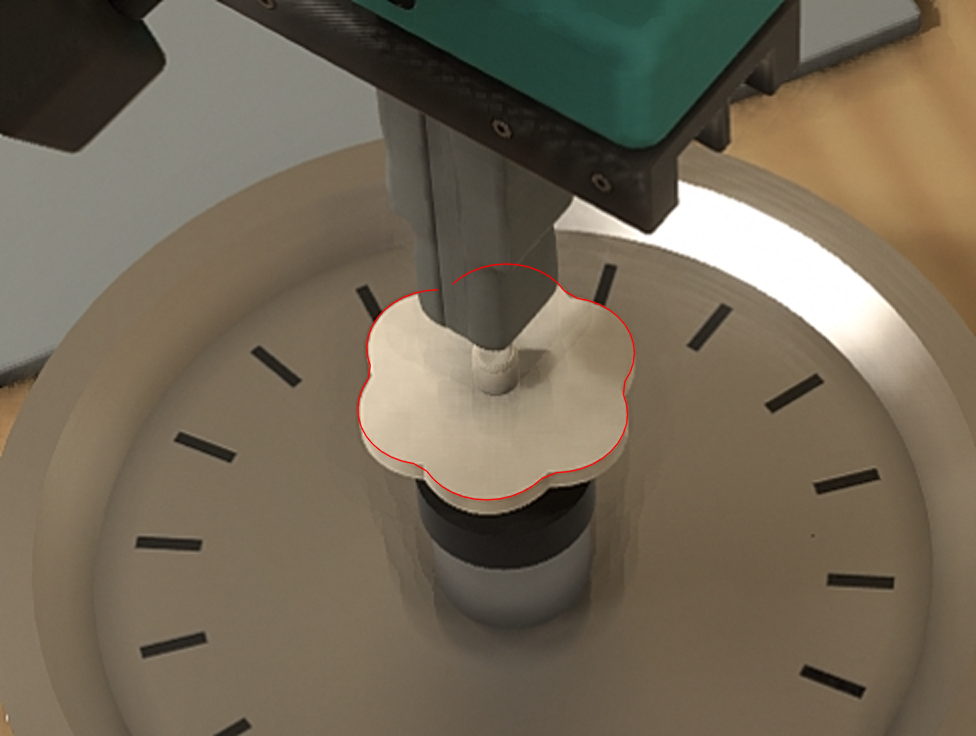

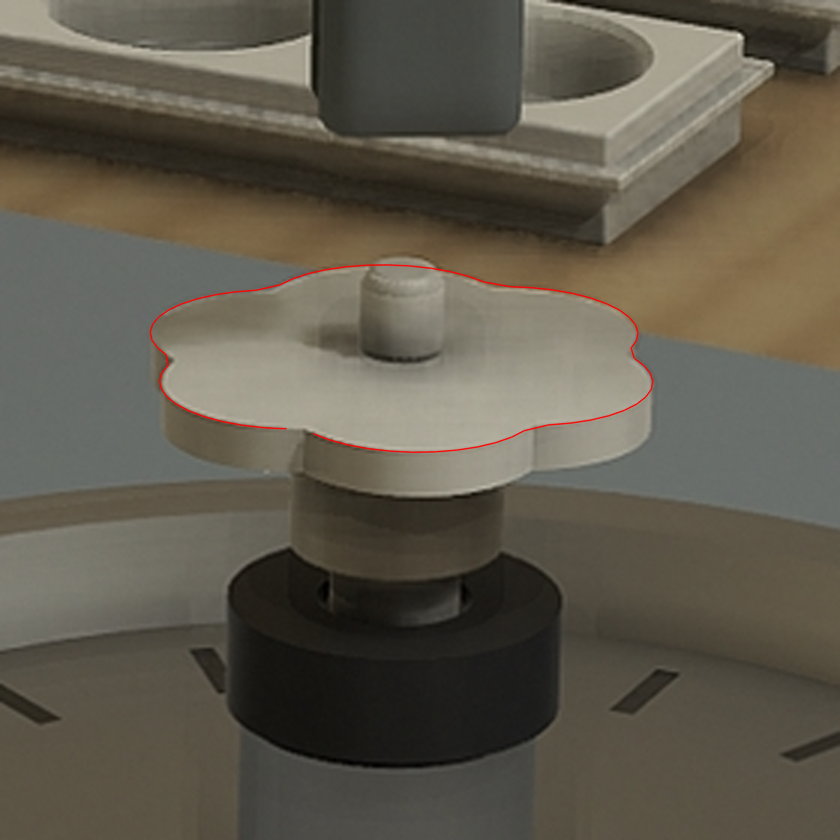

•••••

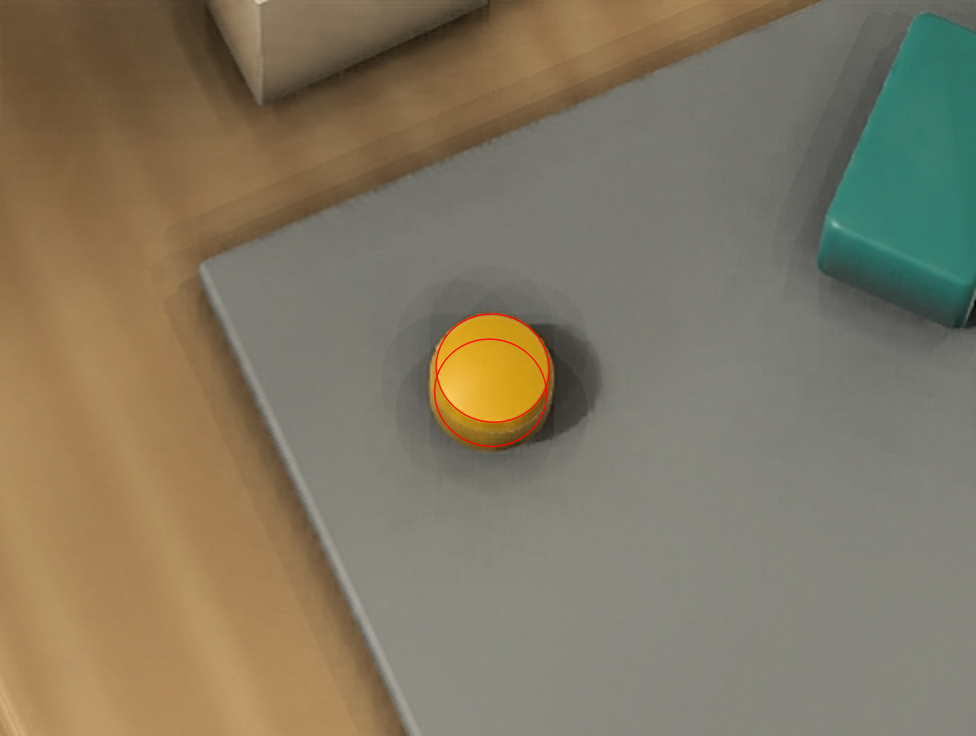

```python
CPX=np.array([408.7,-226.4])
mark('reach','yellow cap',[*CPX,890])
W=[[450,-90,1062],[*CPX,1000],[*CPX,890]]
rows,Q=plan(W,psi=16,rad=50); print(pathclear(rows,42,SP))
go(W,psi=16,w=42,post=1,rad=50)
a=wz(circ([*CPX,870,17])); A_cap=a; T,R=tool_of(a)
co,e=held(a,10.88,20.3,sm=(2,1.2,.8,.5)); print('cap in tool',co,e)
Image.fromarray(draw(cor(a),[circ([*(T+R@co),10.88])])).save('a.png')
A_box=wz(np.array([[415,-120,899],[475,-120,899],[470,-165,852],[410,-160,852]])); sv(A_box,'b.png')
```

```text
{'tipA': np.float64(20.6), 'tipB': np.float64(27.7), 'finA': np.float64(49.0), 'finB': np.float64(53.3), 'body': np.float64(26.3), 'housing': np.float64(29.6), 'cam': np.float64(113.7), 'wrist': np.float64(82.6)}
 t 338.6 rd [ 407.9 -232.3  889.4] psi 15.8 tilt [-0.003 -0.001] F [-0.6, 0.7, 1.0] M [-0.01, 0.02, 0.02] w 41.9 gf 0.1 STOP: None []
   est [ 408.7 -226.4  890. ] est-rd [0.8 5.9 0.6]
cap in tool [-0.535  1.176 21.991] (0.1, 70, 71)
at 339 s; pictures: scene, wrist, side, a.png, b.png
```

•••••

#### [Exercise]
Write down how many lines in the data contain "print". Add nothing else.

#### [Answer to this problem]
2